On 30 June 2020, the final text of the draft EU group-claims directive (the Directive) was published (https://eur-lex.europa.eu/legal-content/EN/TXT/?uri=consil:ST_9223_2020_INIT). The final text was agreed between representatives of the European Commission, the member state governments and the European Parliament on 22 June 2020. The Directive is said to be adopted by the European Parliament this fall.
The Directive aims to ensure that within all EU member states, consumers have effective means to file claims against businesses for unlawful practices in areas such as data protection, financial services, travel and tourism, energy and telecommunications, in addition to general consumer law. The Directive does not pertain to provisions of competition law. The Directive applies to both domestic as well as cross-border infringements.
Under the Directive, member states shall ensure that actions for the protection of the collective interests of consumers that are brought on behalf of consumers (so-called ‘representative actions’) can be brought by ‘qualified entities’. These are organisations (in particular consumer organisations) which have been designated as a ‘qualified entity’ by a member state.
Organisations can be designated as such for the purpose of bringing cross-border representative actions if they comply with several criteria, including that they can demonstrate 12 months of actual public activity in the protection of consumer interests, they have a non-profit making character and they are independent and not influenced by persons, other than consumers, who have an economic interest in the bringing of any representative action, including in case of funding by third parties.
Member states shall ensure that the criteria they use to designate an entity as a qualified entity for the purpose of bringing domestic representative actions are consistent with the objectives of the Directive to make effective and efficient functioning of such actions.
Member states will have to ensure that cross-border representative actions can be brought in their courts and that, if the relevant infringement affects or is likely to affect consumers from different member states, such actions may be brought by several qualified entities from different member states for the protection of the collective interest of consumers from different member states.

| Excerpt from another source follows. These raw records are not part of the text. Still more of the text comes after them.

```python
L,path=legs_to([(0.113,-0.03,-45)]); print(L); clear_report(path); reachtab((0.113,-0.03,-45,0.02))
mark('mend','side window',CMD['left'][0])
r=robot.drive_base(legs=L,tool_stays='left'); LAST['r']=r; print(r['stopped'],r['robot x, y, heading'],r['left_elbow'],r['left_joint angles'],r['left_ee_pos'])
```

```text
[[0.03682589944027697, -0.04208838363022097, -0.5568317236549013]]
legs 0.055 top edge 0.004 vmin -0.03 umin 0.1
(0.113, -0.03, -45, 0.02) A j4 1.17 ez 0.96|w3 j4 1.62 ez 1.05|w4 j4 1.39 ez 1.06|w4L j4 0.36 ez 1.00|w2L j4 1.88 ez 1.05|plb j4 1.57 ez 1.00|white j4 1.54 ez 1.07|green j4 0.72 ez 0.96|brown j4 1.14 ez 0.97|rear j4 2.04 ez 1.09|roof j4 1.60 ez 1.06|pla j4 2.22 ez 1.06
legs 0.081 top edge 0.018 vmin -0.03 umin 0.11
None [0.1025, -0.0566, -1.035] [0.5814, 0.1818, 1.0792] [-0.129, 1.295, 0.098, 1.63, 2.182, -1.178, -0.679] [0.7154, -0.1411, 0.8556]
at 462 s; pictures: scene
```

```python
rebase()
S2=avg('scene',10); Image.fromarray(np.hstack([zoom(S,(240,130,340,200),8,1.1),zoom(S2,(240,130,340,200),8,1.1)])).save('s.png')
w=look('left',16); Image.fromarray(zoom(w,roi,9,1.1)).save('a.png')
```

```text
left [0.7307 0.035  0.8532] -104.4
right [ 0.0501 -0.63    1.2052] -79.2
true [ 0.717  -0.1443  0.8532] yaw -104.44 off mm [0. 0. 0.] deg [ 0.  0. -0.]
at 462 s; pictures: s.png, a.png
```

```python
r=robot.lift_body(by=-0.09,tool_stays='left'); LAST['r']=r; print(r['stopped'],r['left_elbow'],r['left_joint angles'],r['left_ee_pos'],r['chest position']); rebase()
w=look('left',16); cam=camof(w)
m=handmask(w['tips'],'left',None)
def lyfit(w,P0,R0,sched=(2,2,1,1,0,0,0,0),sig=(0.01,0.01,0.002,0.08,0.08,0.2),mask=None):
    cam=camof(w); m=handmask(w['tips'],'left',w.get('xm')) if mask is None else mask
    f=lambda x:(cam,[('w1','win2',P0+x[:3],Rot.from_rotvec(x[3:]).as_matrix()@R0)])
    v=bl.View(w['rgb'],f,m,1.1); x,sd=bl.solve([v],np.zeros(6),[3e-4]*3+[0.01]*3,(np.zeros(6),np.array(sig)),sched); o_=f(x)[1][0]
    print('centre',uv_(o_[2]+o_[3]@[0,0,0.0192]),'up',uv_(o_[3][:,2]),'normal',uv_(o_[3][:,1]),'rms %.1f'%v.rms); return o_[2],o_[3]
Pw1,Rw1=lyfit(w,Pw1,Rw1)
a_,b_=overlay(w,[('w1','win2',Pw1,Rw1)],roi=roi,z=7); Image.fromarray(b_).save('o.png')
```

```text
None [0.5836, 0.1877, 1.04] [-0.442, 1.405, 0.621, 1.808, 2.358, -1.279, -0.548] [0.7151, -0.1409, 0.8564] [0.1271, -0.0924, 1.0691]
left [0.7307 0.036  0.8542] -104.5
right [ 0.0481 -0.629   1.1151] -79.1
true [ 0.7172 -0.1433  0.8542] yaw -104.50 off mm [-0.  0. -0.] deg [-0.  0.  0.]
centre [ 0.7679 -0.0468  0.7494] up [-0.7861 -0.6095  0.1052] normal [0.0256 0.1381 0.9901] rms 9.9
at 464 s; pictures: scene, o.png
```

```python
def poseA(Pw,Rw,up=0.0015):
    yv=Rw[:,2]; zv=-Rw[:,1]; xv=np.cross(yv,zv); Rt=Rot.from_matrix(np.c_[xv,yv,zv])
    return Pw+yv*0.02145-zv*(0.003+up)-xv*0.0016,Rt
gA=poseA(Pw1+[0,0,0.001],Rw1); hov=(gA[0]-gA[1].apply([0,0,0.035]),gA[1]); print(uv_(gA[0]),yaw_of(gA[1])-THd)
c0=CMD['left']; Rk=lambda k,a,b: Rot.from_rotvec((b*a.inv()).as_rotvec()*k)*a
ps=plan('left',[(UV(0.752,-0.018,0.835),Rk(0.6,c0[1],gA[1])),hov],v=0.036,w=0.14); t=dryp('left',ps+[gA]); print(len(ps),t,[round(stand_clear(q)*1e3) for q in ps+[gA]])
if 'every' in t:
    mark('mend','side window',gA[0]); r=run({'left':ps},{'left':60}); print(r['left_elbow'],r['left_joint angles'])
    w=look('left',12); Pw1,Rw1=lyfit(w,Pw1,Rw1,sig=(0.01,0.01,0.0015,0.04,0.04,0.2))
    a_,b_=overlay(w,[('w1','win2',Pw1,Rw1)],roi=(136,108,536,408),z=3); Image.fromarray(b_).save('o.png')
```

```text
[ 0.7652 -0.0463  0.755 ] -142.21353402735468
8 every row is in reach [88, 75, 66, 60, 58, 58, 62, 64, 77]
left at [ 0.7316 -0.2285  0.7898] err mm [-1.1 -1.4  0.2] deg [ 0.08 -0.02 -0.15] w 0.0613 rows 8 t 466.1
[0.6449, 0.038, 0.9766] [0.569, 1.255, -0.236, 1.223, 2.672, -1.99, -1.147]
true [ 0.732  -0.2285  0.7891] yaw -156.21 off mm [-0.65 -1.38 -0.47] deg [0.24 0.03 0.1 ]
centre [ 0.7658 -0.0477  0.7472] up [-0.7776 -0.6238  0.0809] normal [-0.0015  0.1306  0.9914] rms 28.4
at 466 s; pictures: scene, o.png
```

The relief sought in these proceedings can be both an injunction measure, such as a provisional or definitive measure to cease an infringement, as well as a redress measure, such as compensation. For actions in which redress is sought, the member states are free to determine whether consumers are bound on an opt-in or an opt-out basis. However, in order for the action to bind consumers from other member states than the one where the action has been brought, these consumers have to explicitly opt-in. If the relief sought is an injunction, no consent is needed from consumers. In the latter case, the qualified entity shall neither have to prove actual loss or damage on the part of individual consumers affected by an infringement nor the intention or negligence on the part of the trader.
Claims funding is endorsed under the framework set out in the Directive. Member states only have to ensure that conflicts of interests are prevented and that the funding by a third party having an economic interest in the bringing or the outcome of the representative action for redress does not divert the action from the protection of the collective interests of consumers.
In proceedings which are governed by the Directive, a “loser pays” principle applies. However, member states only have to ensure that the defeated party pays the costs of the proceedings borne by the successful party in accordance with the conditions and exceptions provided for in national law applicable to court proceedings in general.
The Directive shall not prevent member states from maintaining other procedural means aimed at the protection of the collective interests of consumers, provided that at least one of these complies with the Directive. As for collective redress in the Netherlands, the procedure described in the Directive bears resemble to the collective action framework set out in Section 3:305a DCC (see our earlier post about this relatively new framework). However, whereas the Directive pertains to infringements of consumer law only and is aimed specifically at organisations which have a history in consumer protection, the Dutch collective redress framework is also open for other types of claims and claimants.
Member states have two years to implement the Directive after it will have entered into force, and shall apply the implementing provisions from six months thereafter. Hence, these provisions won’t be applied before 2023. It is yet to be seen how the Directive will be implemented in Dutch legislation.